Eh pá "confesso" que já nem estava a pensar na encíclica...

Mas sim, a agape é o Espírito de Deus, claro.

Voltando à encíclica (mais ou menos, querem ver que ainda tenho que a ir reler :) a dicotomia eros / agape já é tradicional, e teve, entre outros que eu saiba e não saiba com certeza, o seu momento de "protestação" em "As obras do amor" de Kierkegaard, e mais recentemente com os trabalhos do pastor Anders Nygren. Isto tão só para dizer que está na ordem do discurso teológico, digamos assim, o que tem a sua importância nas encíclicas.

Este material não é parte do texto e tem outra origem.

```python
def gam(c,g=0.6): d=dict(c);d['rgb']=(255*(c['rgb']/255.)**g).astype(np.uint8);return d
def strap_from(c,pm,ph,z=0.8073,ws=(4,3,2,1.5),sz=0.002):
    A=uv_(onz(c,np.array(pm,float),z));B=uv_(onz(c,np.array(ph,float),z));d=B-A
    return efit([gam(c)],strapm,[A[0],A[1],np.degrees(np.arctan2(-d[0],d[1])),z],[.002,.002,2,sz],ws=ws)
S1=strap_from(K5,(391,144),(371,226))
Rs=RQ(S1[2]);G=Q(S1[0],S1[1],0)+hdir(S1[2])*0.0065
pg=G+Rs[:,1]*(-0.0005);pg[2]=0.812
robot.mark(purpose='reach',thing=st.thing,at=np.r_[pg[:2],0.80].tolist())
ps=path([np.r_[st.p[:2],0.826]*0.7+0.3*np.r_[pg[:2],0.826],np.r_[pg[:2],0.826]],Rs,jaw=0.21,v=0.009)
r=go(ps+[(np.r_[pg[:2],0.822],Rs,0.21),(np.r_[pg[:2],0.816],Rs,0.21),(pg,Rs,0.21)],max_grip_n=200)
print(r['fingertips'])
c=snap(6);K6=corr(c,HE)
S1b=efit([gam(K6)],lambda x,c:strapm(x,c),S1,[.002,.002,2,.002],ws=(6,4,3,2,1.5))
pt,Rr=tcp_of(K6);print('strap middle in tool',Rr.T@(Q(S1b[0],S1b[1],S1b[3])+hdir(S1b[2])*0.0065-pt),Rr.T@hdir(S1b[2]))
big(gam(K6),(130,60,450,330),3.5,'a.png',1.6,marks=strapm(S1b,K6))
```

Bem, e eu penso que a teologia e pastorícia tem que ter em conta as ciências humanas... Eu até acho que lá para o Vaticano muitas vezes é isso que "falta", e não uma demissão dessa relação - e digo bem, relação, e nunca substituição.
Mas penso que é o que queres também exprimir, no sentido de caber à teologia a questão da "ordenação para o amor a Deus e ao próximo".

Mas não percebo muito bem o espanto da dicotomia. Tem que ter-se sempre em conta a dialéctica humano/divino - perdão e pecado, natureza e graça, finito e infinito, desejo e amor... Que não são evidentemente dicotomias de mútua exclusividade mas, antes pelo contrário, constituem a dinâmica da fé.

Enfim, eu nestas coisas sou muito tradicionalista ;)

Abraço!

31/1/06 18:34  
Blogger CA said...

"Tem que ter-se sempre em conta a dialéctica humano/divino - perdão e pecado, natureza e graça, finito e infinito, desejo e amor..."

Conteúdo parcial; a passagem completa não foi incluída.